Language of instruction: English
Course type: Subject course
Contact hours: 48 (6 per day)
Course days: see class schedule
ECTS credits: 5
Course fee: € 1,300
|🌍 Critical global issues addressed in this course: Responsible Consumption and Production (SDG 12); Reduced Inequalities (SDG 10); Partnerships for the Goals (SDG 17)|
Modern capitalist market economy is an extremely powerful instrument to create wealth and to satisfy human demands – and to exploit, alienate and destroy the very societies it is supposed to serve. How can it be made moral?
Actually, there are quite a number of ways: for example, through deliberate lawmaking, responsible research & development (e.g. technology assessment), through enlightened consumer choices and sustainable use of human and natural capital assets. But they often come at a high cost and involve more fundamental questions:
- How can politicians and lawmakers regulate the market for the common good without suffocating it?
- How can big corporations and tech companies continue to deliver innovative services without monopolizing the market and dominating their customers?
- What does a fair distribution of income look like?
- How do we assign value to natural and social goods (like clean air or low crime rates) and how do we measure sustainable welfare beyond traditional economic growth?
- How can consumers harness their own power to make informed choices and act in accordance with their values?
- Are digital business models based on artificial intelligence and machine learning threatening the autonomy of consumer choice?
- What does corporate social responsibility look like in times of crisis?
These and other questions are not only of interest to economists and business people but are relevant to all economic agents (individuals, companies, state institutions, etc.).
To answer these questions, the course equips participants with key ethical approaches to economic behavior (virtue ethics, religious teachings, deontology, utilitarianism, master morality, neo-liberalism), approaches which have been or still are dominating ethical discourses on economic behavior.

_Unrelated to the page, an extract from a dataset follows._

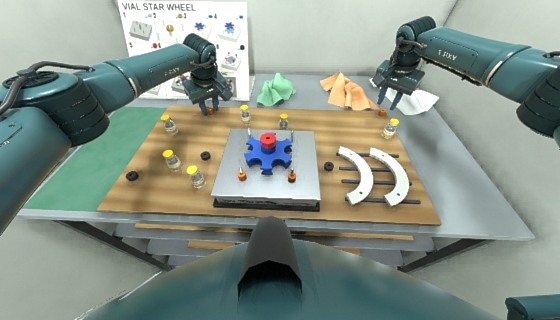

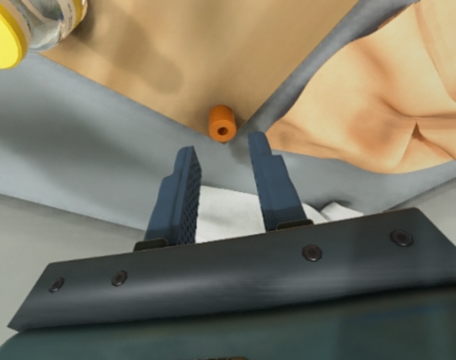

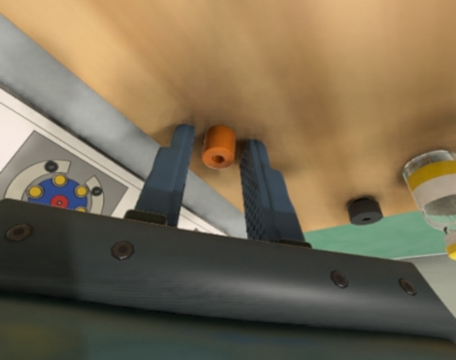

These ethical approaches and ideas range from Ancient Greek philosophy to modern economic theory (Friedman, Ostrom, and Game Theory). Since religions, philosophies and social theories are major sources of ethical conduct, the course covers a wide array of these, including teachings of the Catholic Church fathers, ideas from European modern period philosophy (Kant, Mill, Nietzsche) and from modern critical sociology (Veblen, Weber, Adorno, Marcuse).
As a major learning outcome, participants develop ethical frames of reference which allow them to identify and tackle ethical dilemmas posed by today’s economy. Particularly, they will learn do adopt strategies that avoid moral hazards and self-harming or self-defeating behavior. Thus, they will be able to act ethically conscious in real life situations, be it…
- as decision-makers in firms and investment companies allocating capital, workforce and bonuses,
- as scientific researchers launching technologies that impact human life and the environment,
- as customers rewarding sustainable or punishing unsustainable business models, production methods or supply chains or
- as lawmakers or leaders of NGOs setting legal and ethical standards and fighting collusion, corruption, fraud, exploitation, overproduction & -consumption, wastefulness, obsolescence, extinction, free-riding or other forms of cost externalizing.
Participants’ learning outcomes will be put to test in a hands-on way:
- when we discuss contemporary topics in business or economic ethics,
- when we conduct online expert interviews on e.g. corporate compliance, digital business models or the ethics of artificial intelligence and
- when we play (and have fun with) a CSR (corporate social responsibility) online simulation game.
Below the line, participants will learn to analyze, interpret and transform economic behavior – first and foremost their own!